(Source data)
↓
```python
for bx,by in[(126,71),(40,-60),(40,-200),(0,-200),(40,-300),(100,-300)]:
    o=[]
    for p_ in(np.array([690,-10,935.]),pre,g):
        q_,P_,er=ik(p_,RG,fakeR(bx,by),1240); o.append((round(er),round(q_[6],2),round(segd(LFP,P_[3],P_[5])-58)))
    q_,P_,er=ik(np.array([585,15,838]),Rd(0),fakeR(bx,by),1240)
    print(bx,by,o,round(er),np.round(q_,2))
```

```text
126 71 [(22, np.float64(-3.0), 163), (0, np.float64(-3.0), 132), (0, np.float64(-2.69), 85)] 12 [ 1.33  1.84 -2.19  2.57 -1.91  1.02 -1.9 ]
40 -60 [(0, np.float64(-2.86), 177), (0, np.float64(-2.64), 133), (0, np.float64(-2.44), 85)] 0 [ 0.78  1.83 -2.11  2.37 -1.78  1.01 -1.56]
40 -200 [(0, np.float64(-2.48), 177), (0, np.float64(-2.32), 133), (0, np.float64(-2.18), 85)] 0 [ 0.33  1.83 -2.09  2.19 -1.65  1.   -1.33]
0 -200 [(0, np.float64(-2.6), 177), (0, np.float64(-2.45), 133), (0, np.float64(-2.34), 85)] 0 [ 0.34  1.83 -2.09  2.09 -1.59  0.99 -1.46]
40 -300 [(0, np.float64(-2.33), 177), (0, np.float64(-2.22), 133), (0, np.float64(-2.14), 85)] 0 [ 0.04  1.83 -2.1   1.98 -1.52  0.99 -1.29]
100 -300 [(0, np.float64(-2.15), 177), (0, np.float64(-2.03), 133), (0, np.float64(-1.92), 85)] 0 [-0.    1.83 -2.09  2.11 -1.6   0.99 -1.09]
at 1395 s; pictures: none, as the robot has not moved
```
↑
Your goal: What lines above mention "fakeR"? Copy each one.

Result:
        q_,P_,er=ik(p_,RG,fakeR(bx,by),1240); o.append((round(er),round(q_[6],2),round(segd(LFP,P_[3],P_[5])-58)))
    q_,P_,er=ik(np.array([585,15,838]),Rd(0),fakeR(bx,by),1240)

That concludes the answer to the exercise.